Simple at-home tests for the coronavirus, some that involve spitting into a small tube of solution, could be the key to expanding testing and impeding the spread of the pandemic. The Food and Drug Administration should encourage their development and then fast track approval.
One variety, paper-strip tests, are inexpensive and easy enough to make that Americans could test themselves every day. You would simply spit into a tube of saline solution and insert a small piece of paper embedded with a strip of protein. If you are infected with enough of the virus, the strip will change color within 15 minutes.
Your next step would be to self-quarantine, notify your doctor and confirm the result with a standard swab test — the polymerase chain reaction nasal swab. Confirmation would give public health officials key information on the virus’s spread and confirm that you should remain in quarantine until your daily test turned negative.
E25Bio, Sherlock Biosciences, Mammoth Biosciences, and an increasing number of academic research laboratories are in the late stages of developing paper-strip and other simple, daily Covid-19 tests. Some of the daily tests are in trials and proving highly effective.
The strips could be mass produced in a matter of weeks and freely supplied by the government to everyone in the country. The price per person would be from $1 to $5 a day, a considerable sum for the entire population, but remarkably cost effective.
Screening the population for infection, however, is different from determining whether someone is infected.
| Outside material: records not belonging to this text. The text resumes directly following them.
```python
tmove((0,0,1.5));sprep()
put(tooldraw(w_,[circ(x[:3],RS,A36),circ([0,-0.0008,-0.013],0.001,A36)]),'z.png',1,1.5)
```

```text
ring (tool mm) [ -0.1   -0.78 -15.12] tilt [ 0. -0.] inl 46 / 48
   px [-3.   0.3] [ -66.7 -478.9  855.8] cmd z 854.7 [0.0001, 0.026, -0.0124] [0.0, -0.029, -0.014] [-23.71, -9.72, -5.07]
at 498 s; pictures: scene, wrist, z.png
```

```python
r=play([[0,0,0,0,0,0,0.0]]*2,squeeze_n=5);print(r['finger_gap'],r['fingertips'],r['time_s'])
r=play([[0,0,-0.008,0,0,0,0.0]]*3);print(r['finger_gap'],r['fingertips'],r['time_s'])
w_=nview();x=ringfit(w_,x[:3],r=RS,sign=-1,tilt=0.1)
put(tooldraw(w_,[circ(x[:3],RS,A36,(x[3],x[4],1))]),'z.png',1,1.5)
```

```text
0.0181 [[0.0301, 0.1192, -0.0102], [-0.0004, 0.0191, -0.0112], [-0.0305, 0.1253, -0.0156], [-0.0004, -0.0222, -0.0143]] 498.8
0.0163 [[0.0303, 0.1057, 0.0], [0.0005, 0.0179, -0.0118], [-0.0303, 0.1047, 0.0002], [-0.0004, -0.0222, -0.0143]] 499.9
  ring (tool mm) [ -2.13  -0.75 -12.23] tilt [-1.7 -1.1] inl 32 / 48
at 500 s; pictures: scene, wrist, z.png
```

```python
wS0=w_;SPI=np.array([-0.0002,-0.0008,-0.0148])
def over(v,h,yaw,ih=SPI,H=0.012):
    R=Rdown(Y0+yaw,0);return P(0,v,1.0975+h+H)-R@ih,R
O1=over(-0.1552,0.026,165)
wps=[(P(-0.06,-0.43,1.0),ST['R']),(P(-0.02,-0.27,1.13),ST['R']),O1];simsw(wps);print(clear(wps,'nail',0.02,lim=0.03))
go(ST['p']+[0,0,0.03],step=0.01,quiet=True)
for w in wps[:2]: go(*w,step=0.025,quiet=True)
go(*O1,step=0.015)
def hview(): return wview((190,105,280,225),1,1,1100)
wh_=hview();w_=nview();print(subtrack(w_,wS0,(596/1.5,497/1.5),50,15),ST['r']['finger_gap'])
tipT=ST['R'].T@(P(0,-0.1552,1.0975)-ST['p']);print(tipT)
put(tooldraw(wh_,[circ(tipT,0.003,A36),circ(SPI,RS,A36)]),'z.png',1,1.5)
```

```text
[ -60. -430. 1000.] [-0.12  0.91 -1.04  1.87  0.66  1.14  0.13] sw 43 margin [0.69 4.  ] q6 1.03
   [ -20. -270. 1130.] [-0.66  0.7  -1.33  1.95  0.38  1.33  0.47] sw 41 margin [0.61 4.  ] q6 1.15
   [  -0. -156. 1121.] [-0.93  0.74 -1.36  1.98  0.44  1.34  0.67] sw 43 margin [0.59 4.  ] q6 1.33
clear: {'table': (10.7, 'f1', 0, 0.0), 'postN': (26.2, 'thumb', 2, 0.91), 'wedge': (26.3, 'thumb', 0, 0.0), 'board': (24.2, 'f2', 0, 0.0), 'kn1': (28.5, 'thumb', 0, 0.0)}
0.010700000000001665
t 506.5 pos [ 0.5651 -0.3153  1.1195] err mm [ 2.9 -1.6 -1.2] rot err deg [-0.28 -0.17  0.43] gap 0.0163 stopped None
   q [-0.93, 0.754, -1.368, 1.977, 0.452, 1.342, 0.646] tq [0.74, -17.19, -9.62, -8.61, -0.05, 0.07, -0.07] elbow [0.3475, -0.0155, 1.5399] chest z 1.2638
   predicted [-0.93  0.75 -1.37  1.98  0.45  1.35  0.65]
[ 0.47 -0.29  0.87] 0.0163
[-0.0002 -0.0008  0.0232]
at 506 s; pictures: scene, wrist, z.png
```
The Food and Drug Administration has recently approved group P.C.R. testing to screen large numbers of people. (Group testing, which is used in other countries, assays multiple swab samples at once and if the virus is found, individuals are tested.) So there is reason to hope that the F.D.A. will also approve paper-strip tests as a way to find out where the virus has spread.
Hope needs to be replaced with surety. Biotech companies are reluctant to take these tests to market for fear that the F.D.A. will disparage them for being less sensitive than the nasal swab tests. The nasal swab test can detect extremely small quantities of viral particles.
But the problem with the nasal swab tests is their cost, which ranges from $50 to $150. They also require laboratory assessment, which can take days. That is why, the Centers for Disease Control and Prevention reports, nine of 10 infected Americans never get tested. It’s also why those who do get tested, generally are tested only once.
Clearly, if you’re infected and never tested, you can unwittingly spread the virus. And if you are tested, but just once, and the test comes back negative, you may still later become infectious. Finally, if your polymerase chain reaction swab is positive, but it takes five days to learn the result, you may spend those days transmitting the disease.
Group testing can dramatically lower nasal-swab-testing costs for universities and large companies. But absent federal coordination, it can’t be used routinely to test all Americans.
We need the best means of detecting and containing the virus, not a perfect test that no one can use. That is where paper-strip testing would have the advantage. Their ability to be used more frequently would trump the nasal swab test’s higher sensitivity. Paper-strip testing would also sharply improve diagnosis as those with a positive paper-strip test would still be given a nasal swab test.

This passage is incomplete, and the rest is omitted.